Kann ich mehrere Fahrzeuge in Auto-Kosten und Tankbuch PRO verwalten?

Ja, die Anwendung ist grundsätzlich auch für Nutzer interessant, die mehr als ein Fahrzeug besitzen oder verwalten. Für jedes Fahrzeug können eigene Tankdaten, Kilometerstände und Kosten gespeichert werden. Das erleichtert den Vergleich zwischen Autos, beispielsweise bei Verbrauch, Wartungsaufwand oder Gesamtkosten. Vor dem Download sollten Sie jedoch prüfen, ob die aktuelle Version die gewünschte Anzahl an Fahrzeugen ohne Einschränkungen unterstützt.

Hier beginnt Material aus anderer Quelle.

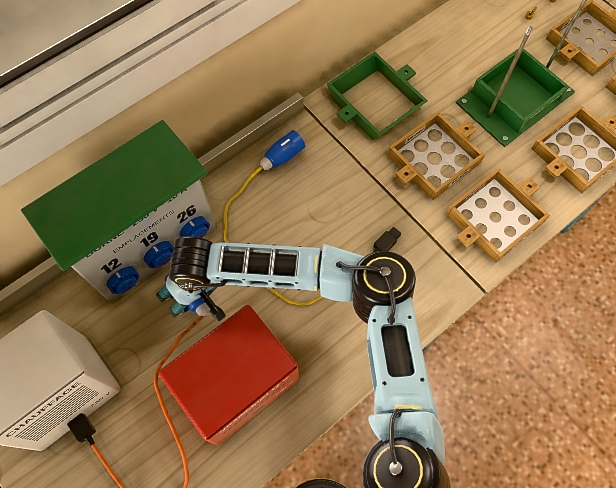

Benötigt Auto-Kosten und Tankbuch PRO eine Internetverbindung?

Für das manuelle Erfassen von Tankvorgängen und Kosten ist normalerweise keine dauerhafte Internetverbindung erforderlich. Viele Einträge können direkt auf dem Gerät vorgenommen werden, was besonders unterwegs praktisch ist. Eine Verbindung kann jedoch für bestimmte Funktionen wie Synchronisierung, Sicherungen, Aktualisierungen oder externe Dienste notwendig sein. Die genauen Möglichkeiten hängen von der installierten Version und den Einstellungen Ihres Smartphones ab.

Ist Auto-Kosten und Tankbuch PRO kostenlos oder gibt es kostenpflichtige Funktionen?

Ob die App vollständig kostenlos genutzt werden kann, hängt von der jeweiligen Version und dem Angebot im Google Play Store oder App Store ab. Bei PRO-Apps können bestimmte erweiterte Funktionen, zusätzliche Auswertungen oder eine werbefreie Nutzung kostenpflichtig sein. Prüfen Sie deshalb vor der Installation die aktuelle Store-Beschreibung, den Preis und mögliche In-App-Käufe. Achten Sie außerdem darauf, ob Datenexport oder Backups nur in einer kostenpflichtigen Variante verfügbar sind.